India’s Tata Communications has further sweetened its cloud offering for enterprises in its new deal with Google Cloud. Under the partnerships, both companies are aiming to drive cloud adoption and transform Indian businesses.
The partnership between Tata Communications and Google Cloud India will enable enterprises to deploy and access Google Cloud services through Tata Communications’ IZO Managed Cloud while providing them ease-of-use coupled with end-to-end services, including cloud architecture planning, workload migration and ongoing operational support.
As a Google Cloud India Partner, Tata Communications will now support organisations with services across infrastructure modernisation, data centre transformation, application modernisation, smart analytics, multi-cloud deployments and more.
“As organisations migrate to Google Cloud, they need a partner that will support them across their entire IT ecosystem and deliver a unified cloud management platform that offers greater transparency, control and security of their data and applications,” Rajesh Awasthi, Global Head of Cloud and Managed Hosting Services at Tata Communications said in a statement.
Awasthi added that the current demands on enterprises to manage and optimise their cloud solutions has never been more important, especially in the wake of COVID-19 and our increasing reliance on cloud infrastructure.
Amitabh Jacob, Head of Partners and Alliances at Google Cloud India said that through its partnership with Tata Communications, Google Cloud would provide its customers with a unified experience that will remove the complexity in cloud management and help them transform at speed and scale. “The true test of 2021 will be how organizations adopt a cloud-first approach.”
More than 60% of Indian organisations plan to leverage cloud platforms for digital innovation, as they re-strategise their IT spending plans, according to an IDC survey.
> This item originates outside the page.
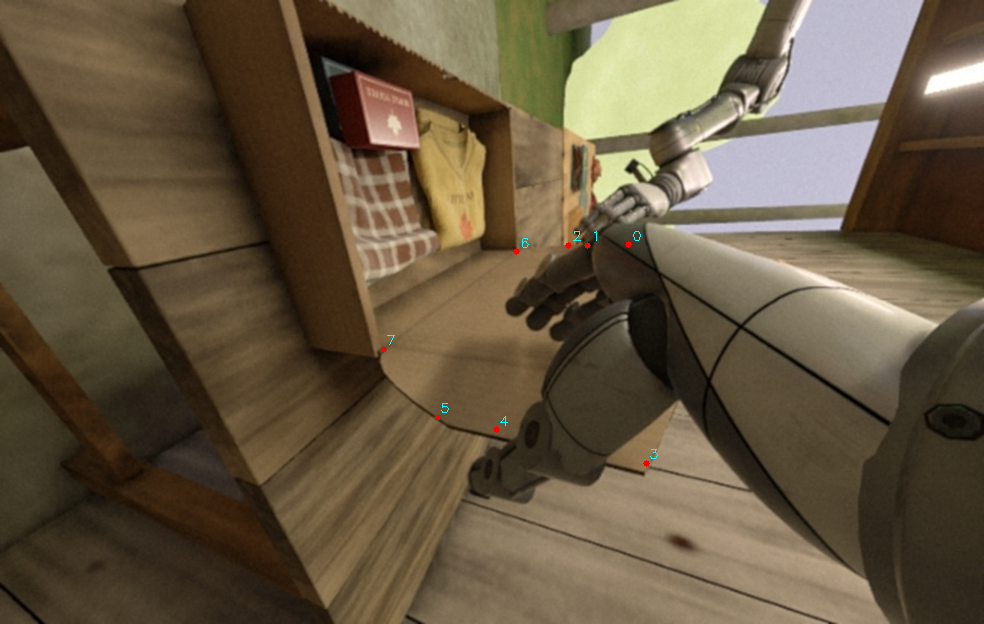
With the ongoing pandemic, most businesses are now beginning to explore a cloud-first model.
According to an official statement, both companies have “market-leading” capabilities across a spectrum of services for customers looking to reframe their business blueprint.
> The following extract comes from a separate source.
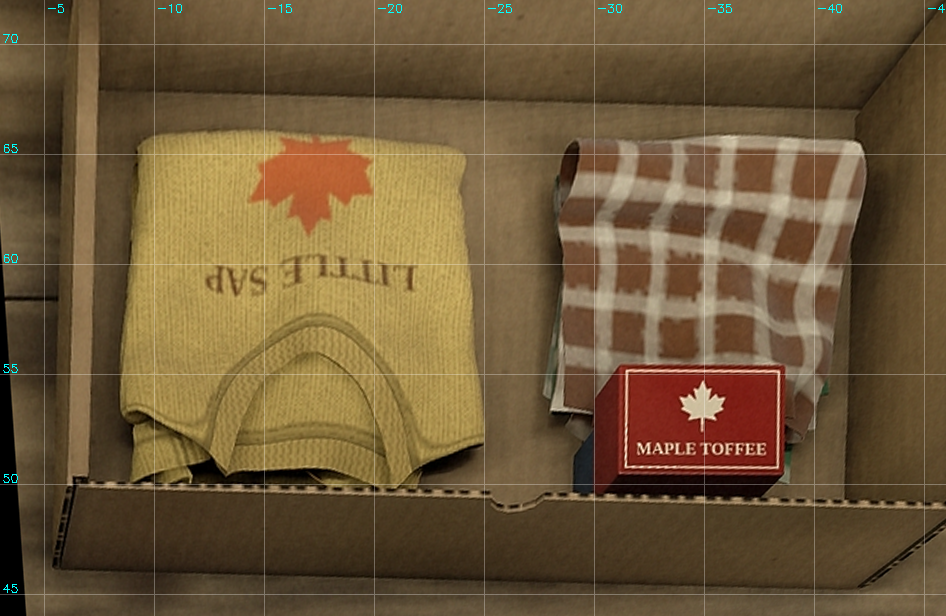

Tata Communications’ cloud capabilities are riding on 14 cloud nodes and its tier-1 network, which carries around 30% of the world’s Internet routes. The company has partnerships with leading internet service providers (ISPs) and major cloud providers.
In India, Bharti Airtel is also forming partnerships and making fresh investments to grow its cloud business. Last year, it signed a multi-year strategic cloud deal with Amazon Web Services (AWS) to tap millions of small and medium enterprise (SME) customers in India.
Airtel’s bigger rival Reliance Jio is rapidly expanding its enterprise services in partnership with Microsoft. Jio had struck a 10-year deal with Microsoft to sell cloud services to small businesses and build data centres.
Airtel has a portfolio of 10 large data centres and is currently building two new data centres.